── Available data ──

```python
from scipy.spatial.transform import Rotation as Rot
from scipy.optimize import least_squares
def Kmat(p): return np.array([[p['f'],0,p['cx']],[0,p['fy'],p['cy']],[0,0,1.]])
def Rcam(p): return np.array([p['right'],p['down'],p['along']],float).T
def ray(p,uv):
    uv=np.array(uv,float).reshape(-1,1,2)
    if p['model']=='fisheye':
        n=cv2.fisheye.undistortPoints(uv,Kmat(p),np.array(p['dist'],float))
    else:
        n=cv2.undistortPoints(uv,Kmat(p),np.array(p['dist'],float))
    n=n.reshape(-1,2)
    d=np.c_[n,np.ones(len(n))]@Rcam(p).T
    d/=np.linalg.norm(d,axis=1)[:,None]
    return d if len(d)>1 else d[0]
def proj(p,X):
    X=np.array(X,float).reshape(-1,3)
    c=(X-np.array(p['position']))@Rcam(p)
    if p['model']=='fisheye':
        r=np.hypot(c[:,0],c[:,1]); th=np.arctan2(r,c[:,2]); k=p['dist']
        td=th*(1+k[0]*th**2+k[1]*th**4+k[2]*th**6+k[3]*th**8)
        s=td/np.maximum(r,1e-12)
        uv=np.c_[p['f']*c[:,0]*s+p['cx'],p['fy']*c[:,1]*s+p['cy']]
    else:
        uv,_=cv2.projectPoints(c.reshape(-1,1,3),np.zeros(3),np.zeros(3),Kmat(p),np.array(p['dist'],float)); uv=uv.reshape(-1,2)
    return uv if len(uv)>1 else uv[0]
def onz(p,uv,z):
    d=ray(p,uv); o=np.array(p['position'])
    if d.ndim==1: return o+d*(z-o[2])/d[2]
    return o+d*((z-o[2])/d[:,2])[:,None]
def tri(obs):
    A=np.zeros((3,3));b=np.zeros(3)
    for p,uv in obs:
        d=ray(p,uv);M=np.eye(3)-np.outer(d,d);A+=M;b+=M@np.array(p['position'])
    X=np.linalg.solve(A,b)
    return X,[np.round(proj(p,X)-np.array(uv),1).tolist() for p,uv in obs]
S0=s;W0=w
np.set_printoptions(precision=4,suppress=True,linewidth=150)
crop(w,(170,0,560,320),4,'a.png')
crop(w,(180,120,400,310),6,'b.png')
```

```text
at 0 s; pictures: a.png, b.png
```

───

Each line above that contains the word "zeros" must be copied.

        uv,_=cv2.projectPoints(c.reshape(-1,1,3),np.zeros(3),np.zeros(3),Kmat(p),np.array(p['dist'],float)); uv=uv.reshape(-1,2)
    A=np.zeros((3,3));b=np.zeros(3)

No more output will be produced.